Thus, the base station 114B may not be required to access the
Internet 110 via the core network 106.
[0046] The RAN 104 may be in communication with the core network
106, which may be any type of network configured to provide voice,
data, applications, and/or voice over internet protocol (VoIP)
services to one or more of the WTRUs 102A, 102B, 102C, 102D. For
example, the core network 106 may provide call control, billing
services, mobile location-based services, pre-paid calling,
Internet connectivity, video distribution, etc., and/or perform
high-level security functions, such as user authentication.
Although not shown in FIG. 2A, it will be appreciated that the RAN
104 and/or the core network 106 may be in direct or indirect
communication with other RANs that employ the same RAT as the RAN
104 or a different RAT. For example, in addition to being connected
to the RAN 104, which may be utilizing an E-UTRA radio technology,
the core network 106 may also be in communication with another RAN
(not shown) employing a GSM radio technology.
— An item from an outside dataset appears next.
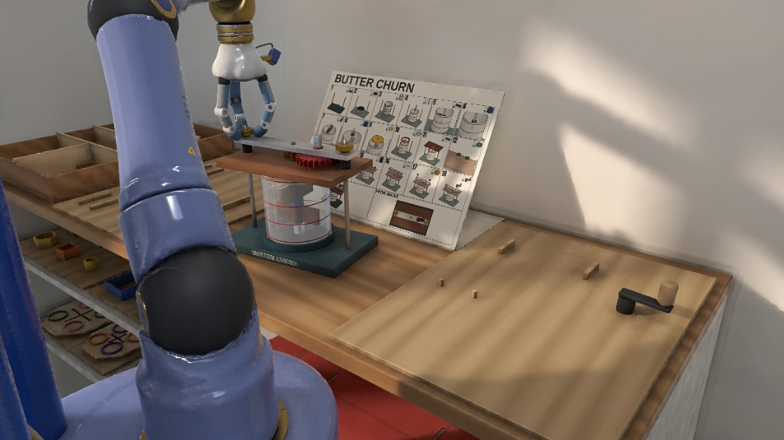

[0047] The core network 106 may also serve as a gateway for the
WTRUs 102A, 102B, 102C, 102D to access the PSTN 108, the Internet
110, and/or other networks 112. The PSTN 108 may include
circuit-switched telephone networks that provide plain old
telephone service (POTS). The Internet 110 may include a global
system of interconnected computer networks and devices that use
common communication protocols, such as the transmission control
protocol (TCP), user datagram protocol (UDP) and the internet
protocol (IP) in the TCP/IP internet protocol suite. The networks
112 may include wired or wireless communications networks owned
and/or operated by other service providers. For example, the
networks 112 may include another core network connected to one or
more RANs, which may employ the same RAT as the RAN 104 or a
different RAT.
[0048] Some or all of the WTRUs 102A, 102B, 102C, 102D in the
communications system 100 may include multi-mode capabilities,
i.e., the WTRUs 102A, 102B, 102C, 102D may include multiple
transceivers for communicating with different wireless networks
over different wireless links. For example, the WTRU 102C shown in
FIG. 2A may be configured to communicate with the base station
114A, which may employ a cellular-based radio technology, and with
the base station 114B, which may employ an IEEE 802 radio
technology.
[0049] FIG. 2B is a system diagram of an example WTRU 102. As shown
in FIG. 2B, the WTRU 102 may include a processor 118, a transceiver
120, a transmit/receive element 122, a speaker/microphone 124, a
keypad 126, a display/touchpad 128, non-removable memory 106,
removable memory 132, a power source 134, a global positioning
system (GPS) chipset 136, and other peripherals 138. It will be
appreciated that the WTRU 102 may include any sub-combination of
the foregoing elements while remaining consistent with an
embodiment.
[0050] The processor 118 may be a general purpose processor, a
special purpose processor, a conventional processor, a digital
signal processor (DSP), a plurality of microprocessors, one or more
microprocessors in association with a DSP core, a controller, a
microcontroller, Application Specific Integrated Circuits (ASICs),
Field Programmable Gate Array (FPGAs) circuits, any other type of
integrated circuit (IC), a state machine, and the like. The
processor 118 may perform signal coding, data processing, power
control, input/output processing, and/or any other functionality
that enables the WTRU 102 to operate in a wireless environment. The
processor 118 may be coupled to the transceiver 120, which may be
coupled to the transmit/receive element 122. While FIG. 2B depicts
the processor 118 and the transceiver 120 as separate components,
it will be appreciated that the processor 118 and the transceiver
120 may be integrated together in an electronic package or
chip.
[0051] The transmit/receive element 122 may be configured to
transmit signals to, or receive signals from, a base station (e.g.,
the base station 114A) over the air interface 116. For example, in
one embodiment, the transmit/receive element 122 may be an antenna
configured to transmit and/or receive RF signals. In another
embodiment, the transmit/receive element 122 may be an
emitter/detector configured to transmit and/or receive IR, ITV, or
visible light signals, for example. In yet another embodiment, the
transmit/receive element 122 may be configured to transmit and
receive both RF and light signals. It will be appreciated that the
transmit/receive element 122 may be configured to transmit and/or
receive any combination of wireless signals.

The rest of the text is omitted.